2. Select a theme (optional)
If your friends are wine connoisseurs or avid punk music admirers, the theme will be obvious. If you’re entertaining a very eclectic crowd—some coworkers, some elderly relatives, a weird neighbor you happened to invite while waiting for the elevator or a brand-new bae—you’ll have to find something they’re all interested in. Netflix and food will likely be among those things. Otherwise, general knowledge is your best bet.
3. Come up with fun questions
For everyone to have fun, make sure each participant’s expertise is covered. That means having questions about Friedrich Nietzsche and Hugh Hefner, gardening and Outer Banks. Perk for you: You’ll know things like which objects went through the US customs without ever being in another country (moon rocks). A decent way to impress your next Bumble date, right?
A visual round and an audio round will keep things from getting repetitive. During an audio round you can play song clips (covers are a great option!) or movie clips (it’s definitely Arnie’s voice, but which film!?). If you’re feeling sadistic, you can make a “Guess The Accent” round.
Pro tip: If the people you invited know each other (and you) very well, it can be fun to ask personal questions. What is Mark’s record for most hot dogs eaten in a day? Which actor’s abs is John trying to pass off as his own on his Tinder profile? Be kind, though!
4. Establish some rules
Make sure you establish some ground rules. No messing with the quizmaster, no outside sources (you’d thought it would be obvious, but sadly not).
We know that the idea is to have fun, but it might make sense to be a little strict when it comes to timing. Otherwise your virtual trivia might end up dragging on for hours. People have dinner plans with their cats, be respectful.
5. Plan for breaks
Your online trivia group will want to take bathroom breaks and get refills and snacks. Plan a couple of 5- to 10-minute breaks. You can use this time to count the points, socialize or do a glorious DJ set.

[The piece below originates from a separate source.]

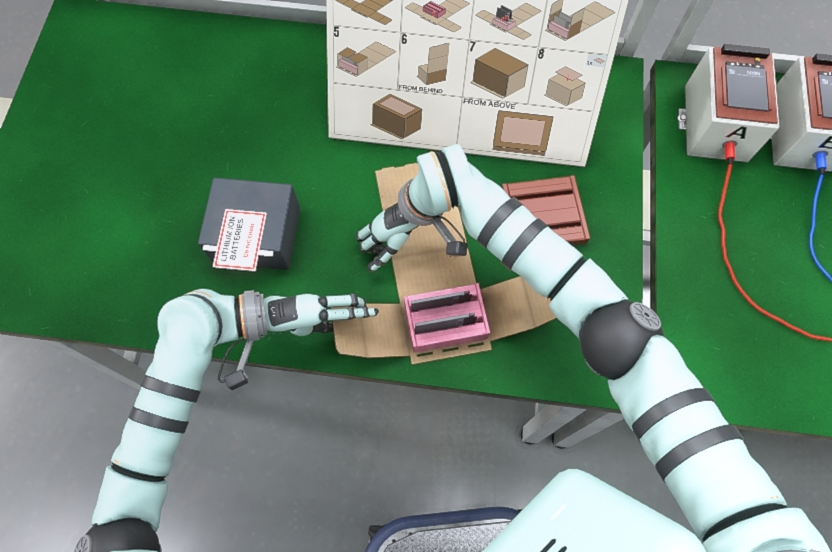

Pro tip: If your guests have never met before, it wouldn’t hurt to think of some ice-breaker questions or fun introductions. Have you ever been mistaken for someone famous? Who has the funniest middle name? (Alexander Boris de Pfeffel Johnson, but we meant from the group.)
Also, you should announce the standings after each break, it will keep things competitive!

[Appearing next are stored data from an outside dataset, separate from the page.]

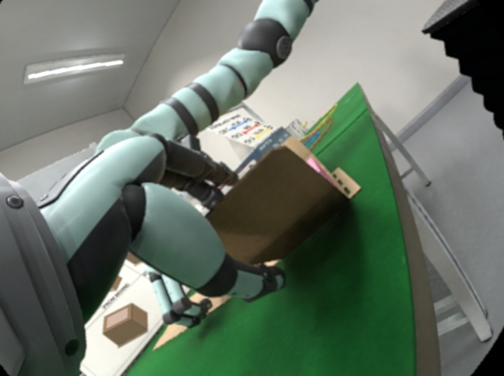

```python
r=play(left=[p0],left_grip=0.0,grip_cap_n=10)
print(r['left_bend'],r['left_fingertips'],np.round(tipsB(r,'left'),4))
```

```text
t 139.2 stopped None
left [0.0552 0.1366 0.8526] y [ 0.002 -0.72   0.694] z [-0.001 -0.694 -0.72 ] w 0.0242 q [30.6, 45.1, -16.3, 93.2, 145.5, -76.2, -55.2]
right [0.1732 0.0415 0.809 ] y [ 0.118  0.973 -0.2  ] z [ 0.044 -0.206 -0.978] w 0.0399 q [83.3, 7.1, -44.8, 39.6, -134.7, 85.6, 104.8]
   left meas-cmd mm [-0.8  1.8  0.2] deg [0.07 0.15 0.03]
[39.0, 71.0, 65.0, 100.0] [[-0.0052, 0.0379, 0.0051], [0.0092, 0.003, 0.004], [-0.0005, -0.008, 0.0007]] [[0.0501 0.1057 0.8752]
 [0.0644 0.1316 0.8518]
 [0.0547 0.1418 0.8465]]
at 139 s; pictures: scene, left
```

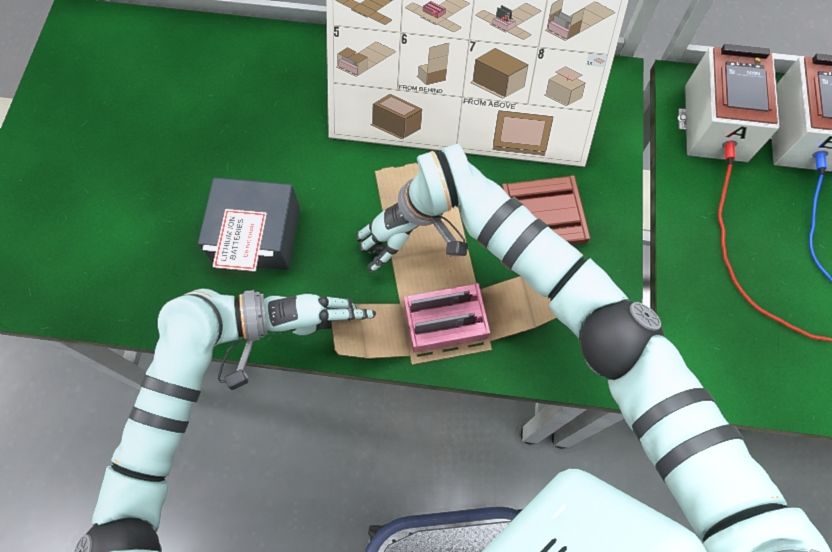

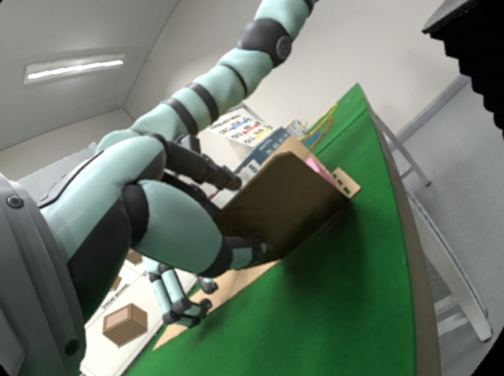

6. Figure out the tech aspect
Like with most things, people have strong opinions. Go either with the app/platform you know best or the one that most participants already have installed. Your main options will likely be Skype and Zoom.

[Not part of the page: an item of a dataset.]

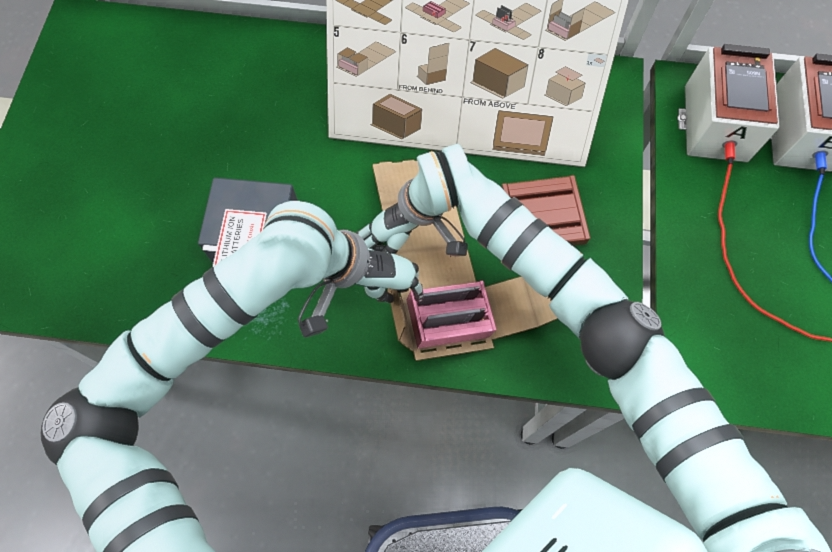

A major advantage of Zoom is breakout rooms. They are part of the reason “Zoom trivia” is becoming a frequently used term. Members of each team will be able to discuss their answers without the fear of being overheard. Zoom allows up to 100 participants in one meeting. However, the free plan limits meeting time to 40 minutes. Upgrading to the pro plan will cost you $14.99 a month.
Pro tip: If somebody in your friend group is a student or staff member at a college, they will likely have a Zoom Pro account.
Within Skype, teams can discuss answers in a chat. Other options include having separate team calls (on Whatsapp, Telegram or even a good old phone call) or creating a Google Doc for answer suggestions.
Pro tip: Conveniently, the most popular video conferencing tools have already been compared here.
For submitting and marking answers, we suggest using Google Forms. Create a simple form providing space for a team name and answers. You can use the same template for all of the rounds. The answers can be sent to your email or show up in a Google Spreadsheet. Always a good idea to test it before your online trivia party!
If it sounds like a lot of work, you can just ask the teams to assign a responsible person to email you the answers. They should have the team name and the round number in the subject line.
7. Give out prizes (optional)
If you’re feeling sassy, announce that the losing team will have to take turns cat sitting your fluffy menace or picking you up from the airport for a whole year (again, once the pandemic is over).